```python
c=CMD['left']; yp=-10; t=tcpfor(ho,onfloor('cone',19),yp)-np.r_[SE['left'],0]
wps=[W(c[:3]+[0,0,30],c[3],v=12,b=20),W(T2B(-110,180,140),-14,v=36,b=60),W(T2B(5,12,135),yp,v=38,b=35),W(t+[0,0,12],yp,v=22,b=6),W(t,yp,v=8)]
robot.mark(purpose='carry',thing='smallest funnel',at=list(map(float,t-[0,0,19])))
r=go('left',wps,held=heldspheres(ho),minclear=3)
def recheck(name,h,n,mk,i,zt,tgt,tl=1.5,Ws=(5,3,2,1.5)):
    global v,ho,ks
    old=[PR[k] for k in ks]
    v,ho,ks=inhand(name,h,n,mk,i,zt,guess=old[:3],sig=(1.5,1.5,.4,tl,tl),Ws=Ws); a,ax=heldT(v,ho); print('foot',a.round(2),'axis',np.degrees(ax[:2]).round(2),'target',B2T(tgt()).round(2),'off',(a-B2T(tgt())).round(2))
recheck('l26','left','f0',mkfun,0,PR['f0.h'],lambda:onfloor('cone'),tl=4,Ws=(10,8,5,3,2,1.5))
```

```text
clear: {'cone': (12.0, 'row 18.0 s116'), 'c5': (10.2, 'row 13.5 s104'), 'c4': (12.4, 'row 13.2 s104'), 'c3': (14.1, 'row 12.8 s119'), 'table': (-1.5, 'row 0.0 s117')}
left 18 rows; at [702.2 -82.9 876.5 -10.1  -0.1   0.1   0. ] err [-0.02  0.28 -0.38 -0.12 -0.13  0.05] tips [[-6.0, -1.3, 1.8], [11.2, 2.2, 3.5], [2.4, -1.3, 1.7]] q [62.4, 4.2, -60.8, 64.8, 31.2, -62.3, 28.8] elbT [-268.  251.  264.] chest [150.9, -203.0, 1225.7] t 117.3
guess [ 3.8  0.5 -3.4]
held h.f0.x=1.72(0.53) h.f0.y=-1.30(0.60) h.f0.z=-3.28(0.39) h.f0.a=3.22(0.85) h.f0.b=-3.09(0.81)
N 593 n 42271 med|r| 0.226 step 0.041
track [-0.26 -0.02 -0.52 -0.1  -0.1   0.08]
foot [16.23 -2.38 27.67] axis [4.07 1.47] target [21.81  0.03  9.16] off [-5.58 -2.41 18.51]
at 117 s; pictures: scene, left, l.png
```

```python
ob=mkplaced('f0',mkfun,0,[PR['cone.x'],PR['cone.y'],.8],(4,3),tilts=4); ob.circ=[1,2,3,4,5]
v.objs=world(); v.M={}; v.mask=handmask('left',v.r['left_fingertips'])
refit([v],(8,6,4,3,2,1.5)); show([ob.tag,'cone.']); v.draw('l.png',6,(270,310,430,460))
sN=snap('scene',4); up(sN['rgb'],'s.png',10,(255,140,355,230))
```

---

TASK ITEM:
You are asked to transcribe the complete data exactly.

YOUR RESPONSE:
```python
c=CMD['left']; yp=-10; t=tcpfor(ho,onfloor('cone',19),yp)-np.r_[SE['left'],0]
wps=[W(c[:3]+[0,0,30],c[3],v=12,b=20),W(T2B(-110,180,140),-14,v=36,b=60),W(T2B(5,12,135),yp,v=38,b=35),W(t+[0,0,12],yp,v=22,b=6),W(t,yp,v=8)]
robot.mark(purpose='carry',thing='smallest funnel',at=list(map(float,t-[0,0,19])))
r=go('left',wps,held=heldspheres(ho),minclear=3)
def recheck(name,h,n,mk,i,zt,tgt,tl=1.5,Ws=(5,3,2,1.5)):
    global v,ho,ks
    old=[PR[k] for k in ks]
    v,ho,ks=inhand(name,h,n,mk,i,zt,guess=old[:3],sig=(1.5,1.5,.4,tl,tl),Ws=Ws); a,ax=heldT(v,ho); print('foot',a.round(2),'axis',np.degrees(ax[:2]).round(2),'target',B2T(tgt()).round(2),'off',(a-B2T(tgt())).round(2))
recheck('l26','left','f0',mkfun,0,PR['f0.h'],lambda:onfloor('cone'),tl=4,Ws=(10,8,5,3,2,1.5))
```

```text
clear: {'cone': (12.0, 'row 18.0 s116'), 'c5': (10.2, 'row 13.5 s104'), 'c4': (12.4, 'row 13.2 s104'), 'c3': (14.1, 'row 12.8 s119'), 'table': (-1.5, 'row 0.0 s117')}
left 18 rows; at [702.2 -82.9 876.5 -10.1  -0.1   0.1   0. ] err [-0.02  0.28 -0.38 -0.12 -0.13  0.05] tips [[-6.0, -1.3, 1.8], [11.2, 2.2, 3.5], [2.4, -1.3, 1.7]] q [62.4, 4.2, -60.8, 64.8, 31.2, -62.3, 28.8] elbT [-268.  251.  264.] chest [150.9, -203.0, 1225.7] t 117.3
guess [ 3.8  0.5 -3.4]
held h.f0.x=1.72(0.53) h.f0.y=-1.30(0.60) h.f0.z=-3.28(0.39) h.f0.a=3.22(0.85) h.f0.b=-3.09(0.81)
N 593 n 42271 med|r| 0.226 step 0.041
track [-0.26 -0.02 -0.52 -0.1  -0.1   0.08]
foot [16.23 -2.38 27.67] axis [4.07 1.47] target [21.81  0.03  9.16] off [-5.58 -2.41 18.51]
at 117 s; pictures: scene, left, l.png
```

```python
ob=mkplaced('f0',mkfun,0,[PR['cone.x'],PR['cone.y'],.8],(4,3),tilts=4); ob.circ=[1,2,3,4,5]
v.objs=world(); v.M={}; v.mask=handmask('left',v.r['left_fingertips'])
refit([v],(8,6,4,3,2,1.5)); show([ob.tag,'cone.']); v.draw('l.png',6,(270,310,430,460))
sN=snap('scene',4); up(sN['rgb'],'s.png',10,(255,140,355,230))
```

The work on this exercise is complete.